A Hierarchy of Demands

Since Jordan’s so-called democratization in 1989, oppositional work has focused on the underrepresentation of Palestinian-Jordanians in the Jordanian Lower House as a result of Jordan’s one person, one vote electoral law and on increasing freedom for political parties. The Islamic Action Front as well as leftist political parties’ key demand focused on changing electoral and political party laws to achieve more equal representation and allow more freedom of political organization.[2]  The prioritization of these demands continues in much of the literature on the Hirak.[3] Discussing the Jordanian Hirak, Hassan al Barari argues that changing the electoral law and the gerrymandered Jordanian parliament [4] are the most pressing issues facing Jordan.[5]   Sean Yom and Hisham al Bustani, too, maintain that the main demands the Hirak focused on were political change and calls for constitutional monarchy.[6]

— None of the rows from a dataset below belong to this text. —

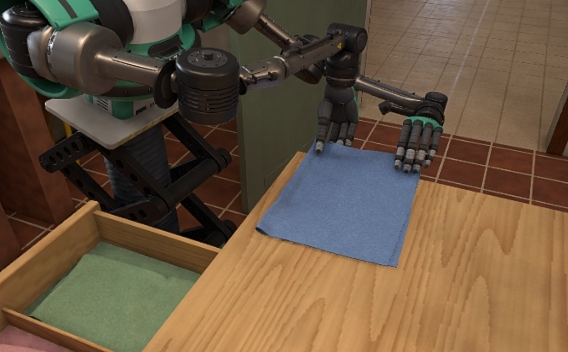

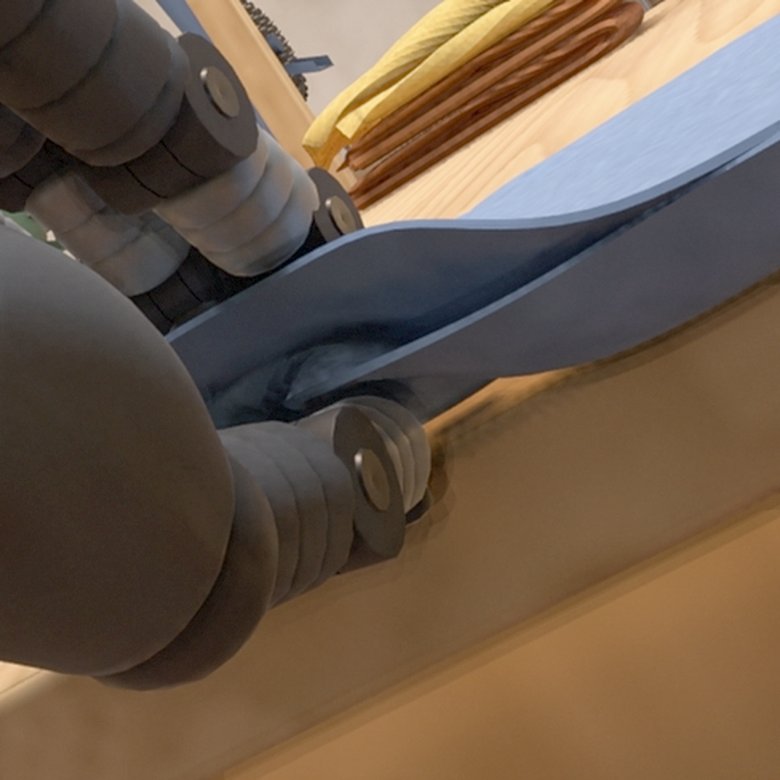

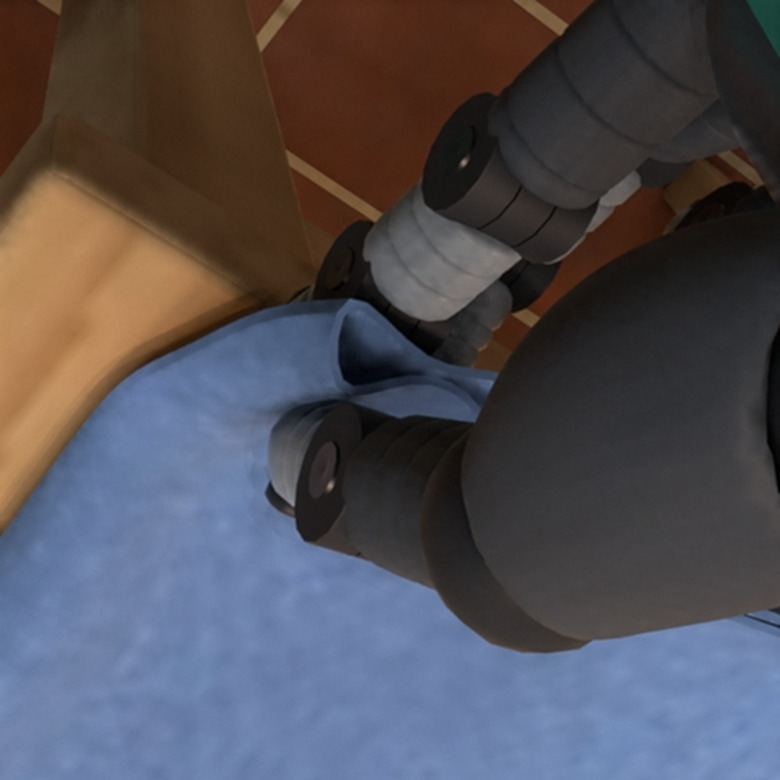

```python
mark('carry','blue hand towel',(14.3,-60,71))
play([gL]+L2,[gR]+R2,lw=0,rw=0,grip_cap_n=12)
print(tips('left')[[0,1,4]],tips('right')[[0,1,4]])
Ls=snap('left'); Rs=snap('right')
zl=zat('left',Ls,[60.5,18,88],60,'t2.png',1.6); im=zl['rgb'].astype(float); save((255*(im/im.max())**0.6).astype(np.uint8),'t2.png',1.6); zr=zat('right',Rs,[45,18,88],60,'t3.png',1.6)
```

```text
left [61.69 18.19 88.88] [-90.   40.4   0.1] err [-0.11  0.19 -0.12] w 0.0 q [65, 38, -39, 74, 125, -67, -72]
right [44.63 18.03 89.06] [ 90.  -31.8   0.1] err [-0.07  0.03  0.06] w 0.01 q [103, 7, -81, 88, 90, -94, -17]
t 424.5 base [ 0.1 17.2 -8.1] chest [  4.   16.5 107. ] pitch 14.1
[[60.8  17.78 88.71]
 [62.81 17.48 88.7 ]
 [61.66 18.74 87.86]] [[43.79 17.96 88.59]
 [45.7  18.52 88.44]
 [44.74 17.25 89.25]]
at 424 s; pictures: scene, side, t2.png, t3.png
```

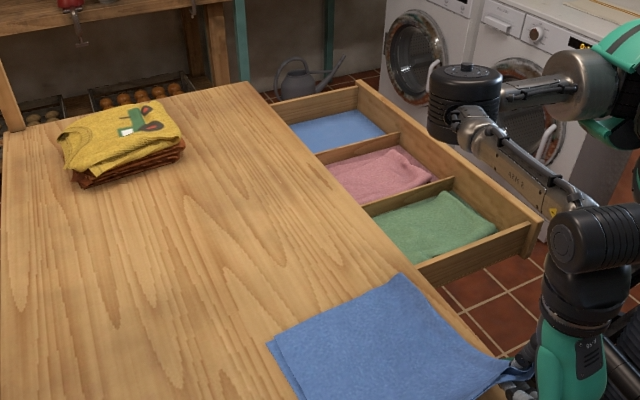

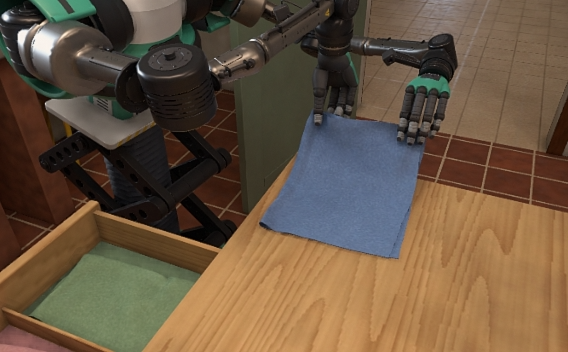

When workers’ movements, or single issues movements as they were sometimes called, emerged in 2006, they were dubbed Hirak matlabi.[7] At the time many political analysts considered these movements politically naive. It was argued that by focusing on individual issues, participants of these movements had not reached the political awareness necessary to be true political actors and affect real political change.[8] Many of the youth activists who had previously been part of political parties such as the Communist Party, the National Unitary Party, or the Islamic Action Front agreed with this conception of the hierarchy of demands, regarding economic demands as unsophisticated and true political demands as those demands which addressed parliamentary, legislative, or constitutional reform.

However, after participating in the Hirak, some of the activists began to think differently. Kamel,[9] an activist who was in his early twenties when he was in al Hirak al Shababi Amman, reflects on how the words of a relative changed his notion of what the required political reforms should be:

[My relative] said to me ‘I used to fill up the car for JD 40 [$56]. Now I have to pay JD 100 [$140].’ To be honest we need to take responsibility for tatfish (pushing away) this group of people, when we started writing down political slogans which had no relation to people’s life, like demanding an elected government, to dissolve the Upper House, [or] to restrict the power of the king. Demonstrators did not take to the streets because of these matters! A placard that captured what they went to the streets for was one which had a picture of a loaf of bread with the caption “Where are you my dear?”[10]

(Photo taken from Ammannet, 2012)[11]

During this early period of the Hirak, which lasted from mid-January to 24 March 2011, Amman-based political parties dictated many of the slogans raised in protests. However, after the crackdown on 24 March in Amman, [12] the Hirak mostly moved to the governorates, and most political parties’ impact became marginal. During what I elsewhere refer to as the second and third phases of the Hirak, so-called political demands receded into the background. 

The distinctions among groups of the Hirak were not so clear cut, especially in the first phase, with debates happening among them. Looking at one example in Hay al Tafaileh, which Yazan Doughan examines in more depth in this collection, three groups were initially active. One group called for more services for the Hay exclusively, what is often referred to as matlabi (service-based) demands. The other two groups mostly worked on demanding structural changes. They had been formed almost simultaneously by different groups of acquaintances. Once these two groups found out about each other they merged since they mainly worked on the same issues – what they referred to as political reform. Upon closer inspection, however, what they called administrative and financial reform were mostly economic rights. Differentiating between these groups and the matlabi group, Walid, a youth activist from the Hay, told me that the matlabi group simply asked for certain privileges for the Hay (muhasasa)[13].  Later on, this group too joined the other two groups because its members came to the conclusion that the services they were asking for are economic rights to which all Jordanians are entitled.[14]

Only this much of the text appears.